Crispin Mills — scion of famed ’60s teen actor Hayley, whose classic film Where Angels Go, Trouble Follows was partially shot on the outskirts of town here — returns from the crash of Kula Shaker with this simpler, Pop-Rock three piece.
This album actually came out a year ago, and, by the time you read this, a new one will have come out. With the lag of when it showed up in my mailbox and how long it’s taken to get this issue done, that’s the way these things go.
Anyway, these recordings are clearer, rawer and generally more straight up rocking than KS ever seemed. Though Silver Apples, a slightly older tune co-written by someone named Mark Pritchard, harkens back to that shaggy, reverb buried, efx laden, post-Oasis realm that KS played in. Mills is still wearing his musical influences on his anorak.
The opening track, Virginia, is a snappy, playful, mid-tempo rocker built from a melding of T.Rex & early solo Uncle Lou. It’s got a bouncing rhythm augmented by some Glittery handclaps, a drawling, declamatory vocal which sweetens up for the choruses and some Whoish falsetto harmonies in the bridge.

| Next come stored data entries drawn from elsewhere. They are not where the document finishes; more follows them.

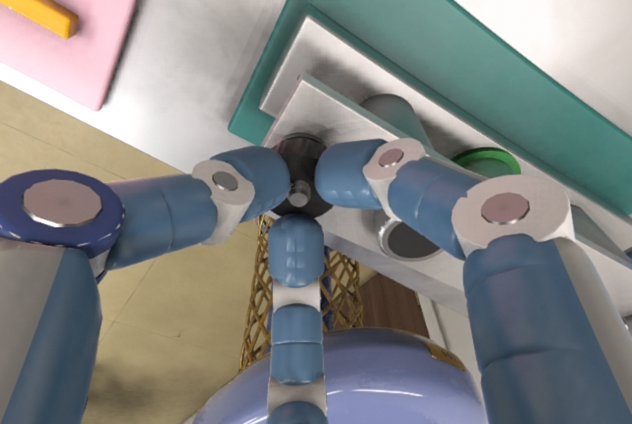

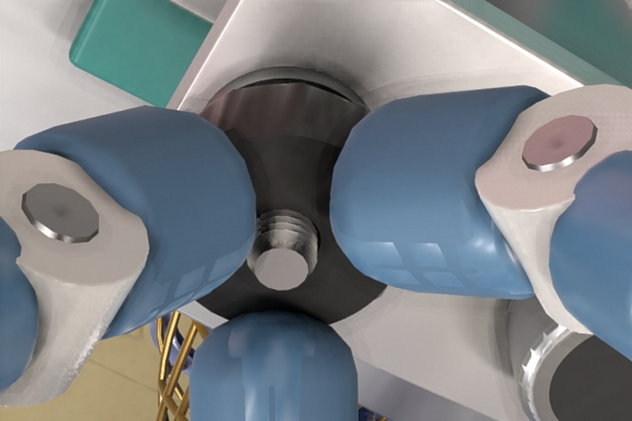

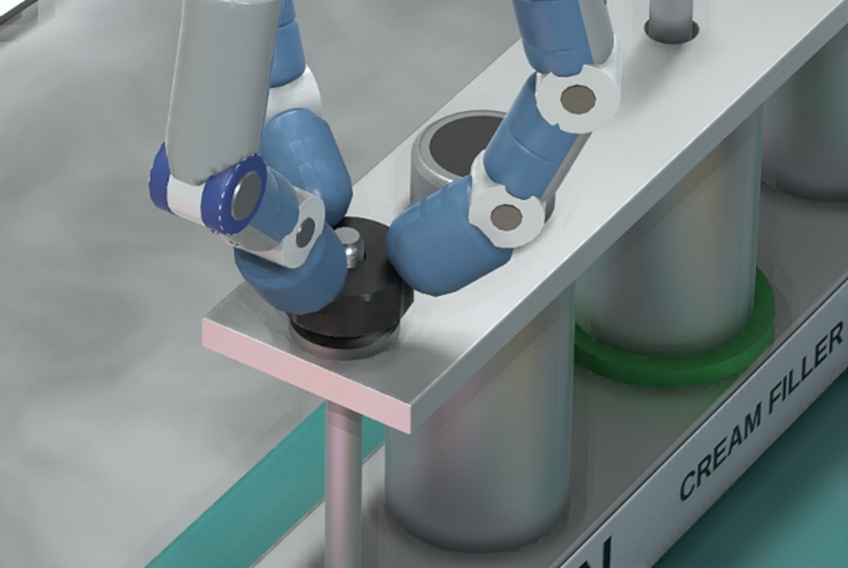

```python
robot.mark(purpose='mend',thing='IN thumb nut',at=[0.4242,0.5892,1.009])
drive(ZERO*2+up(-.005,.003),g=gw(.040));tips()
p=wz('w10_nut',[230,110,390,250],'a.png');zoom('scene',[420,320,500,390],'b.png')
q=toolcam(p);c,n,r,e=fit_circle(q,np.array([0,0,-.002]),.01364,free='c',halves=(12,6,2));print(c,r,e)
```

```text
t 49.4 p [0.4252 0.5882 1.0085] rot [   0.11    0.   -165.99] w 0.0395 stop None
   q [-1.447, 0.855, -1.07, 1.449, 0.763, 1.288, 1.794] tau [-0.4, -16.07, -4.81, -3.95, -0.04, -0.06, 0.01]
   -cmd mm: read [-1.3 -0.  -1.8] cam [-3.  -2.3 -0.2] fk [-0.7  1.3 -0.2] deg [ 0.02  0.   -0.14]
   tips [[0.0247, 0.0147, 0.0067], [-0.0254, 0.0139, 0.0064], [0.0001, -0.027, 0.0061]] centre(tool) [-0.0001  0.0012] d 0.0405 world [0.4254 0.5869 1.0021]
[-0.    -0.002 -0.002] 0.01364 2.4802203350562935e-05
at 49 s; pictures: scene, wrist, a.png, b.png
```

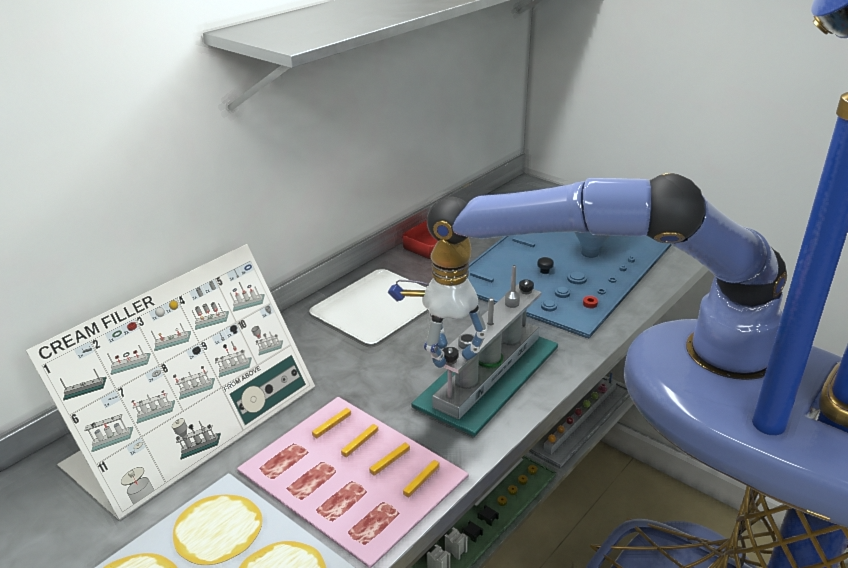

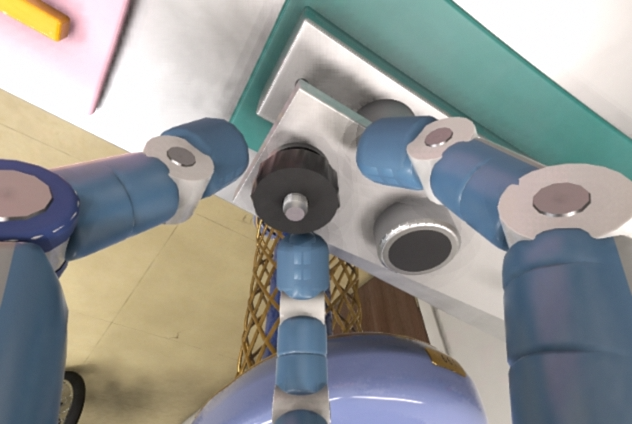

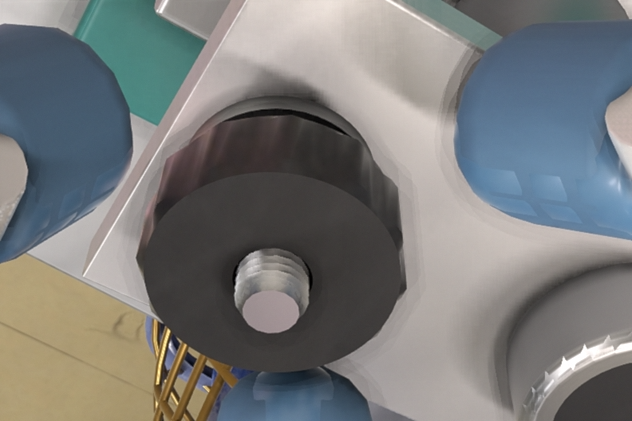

The following Ghost Cowboys In The Movies, is listed as being adapted from a song called Bike by some band named Bucky. It has a real drawl adding to its feeling like a languid rocker out of the Southwest, a very appealing melody with some nice coloring provided by a vibra-slap (or one of those oddball percussion pieces), an organ solo and the briefest appearance of those falsettos.
The third tune is an outright cover, a distorted, rougher, more Rawk reading of the Undertones’ You Got My Number — pretty cool. Next is a savory, early-to-mid ‘70s sounding ballad with a haunting organ, a Stonesish, repeating guitar figure and the big set-up for the quiet closing.
Once Upon A Time In America is a heartland rocker — so distinctly familiar yet elusively named — with a rolling vocal melody, martial, mid-tempo rhythm and a clean, lyrical guitar solo. The song feels drawn somewhere between Runaway Train Soul Asylum, 2nd album Marah (without the banjo) and 3rd album Tom Petty.
Except for the cut mentioned at the top, this record proved to be quite the surprise.